To the argument of appellee that we should await Congressional action, the answer is that the issue is not one of our power to act. As, en banc, we hereby provide a formal interment of the “governmental-proprietary” test of immunity, we flout no visible purpose or policy of Congress but, rather, only bury one of our own offspring — one whom we periodically treated as illegitimate well in advance of Elgin.

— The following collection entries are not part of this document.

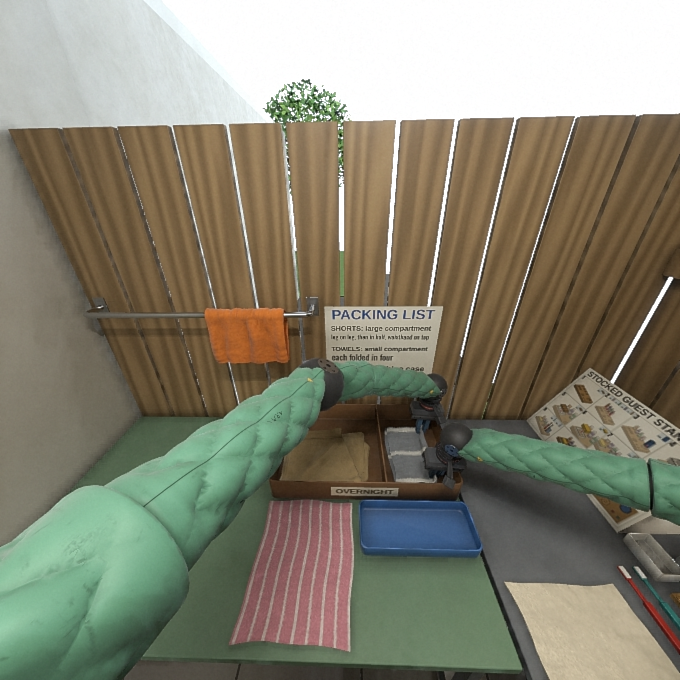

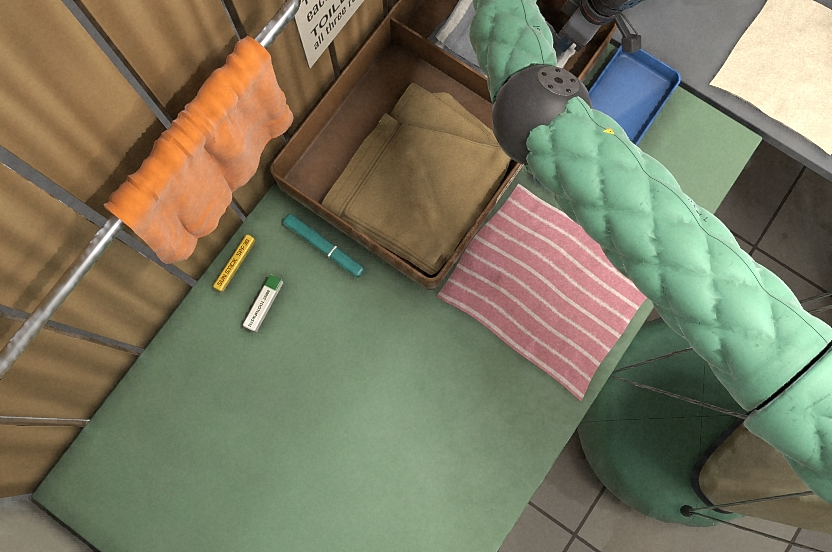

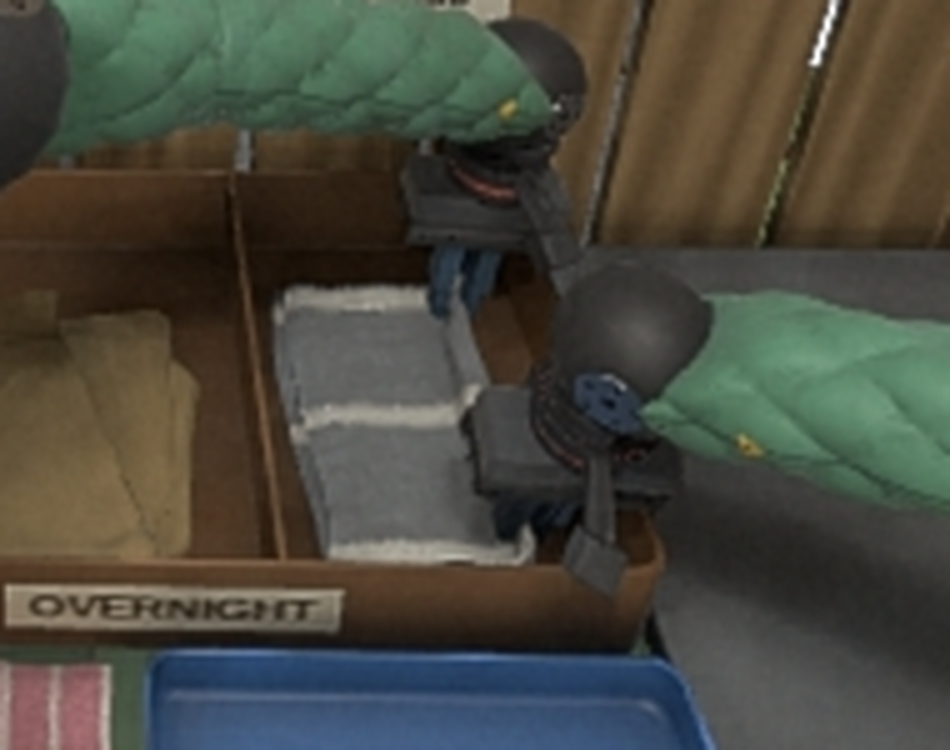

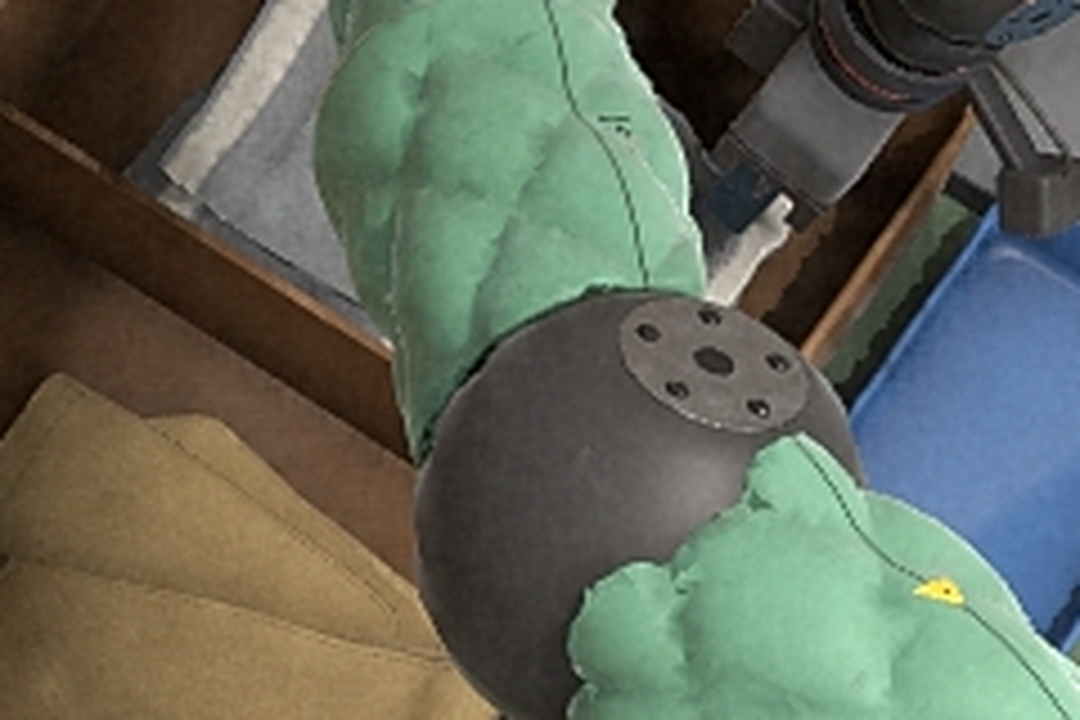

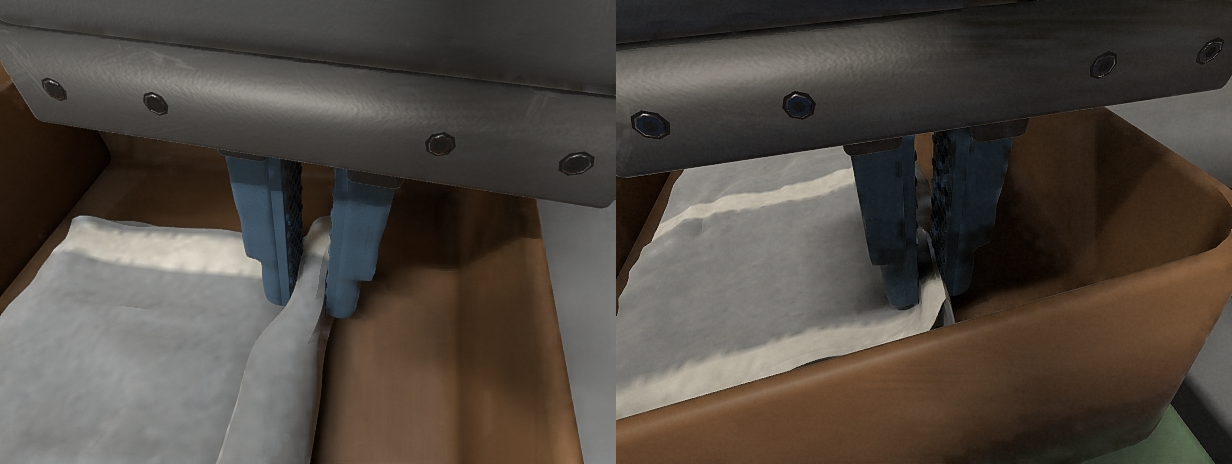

As to the policy of what we do, we see no virtue in staying our hand until Congress chooses to recognize formally that we have changed the direction of a course that we set long ago.
It is said that we should heed the failure of Congress to include the District of Columbia under the Federal Tort Claims Act (28 U.S.C. § 2671 et seq.) as a sign of a legislative purpose to maintain tort immunity for the District in full vigor. But there is nothing in the legislative record of that statute to indicate such a purpose, and the omission is as logically explicable on the theory that Congress was satisfied with the developing state of the law in this jurisdiction which, as we have seen, was not without its rejections of the purely “governmental” test. To the extent that, in Elgin and here, we recognize the significance of the discretionary factor in the determination of the availability of immunity, we note the central place of importance given by Congress to this element in the Tort Claims Act.7 The end of the journey we reach today in the case of the District Government is, thus, not unlike the beginning of the one initiated by the Congress in 1948 for the Federal Government.
The judgment of the District Court is reversed and the case remanded with directions to reinstate the complaint.
It is so ordered.
Chief Judge BAZELON, and Judges TAMM, LEVENTHAL, ROBINSON, and ROBB join in this opinion. Judge PRETTYMAN concurs in a separate opinion, in which Judge DANAHER joins. Judge WRIGHT concurs in a separate opinion, in which Chief Judge BAZELON also joins.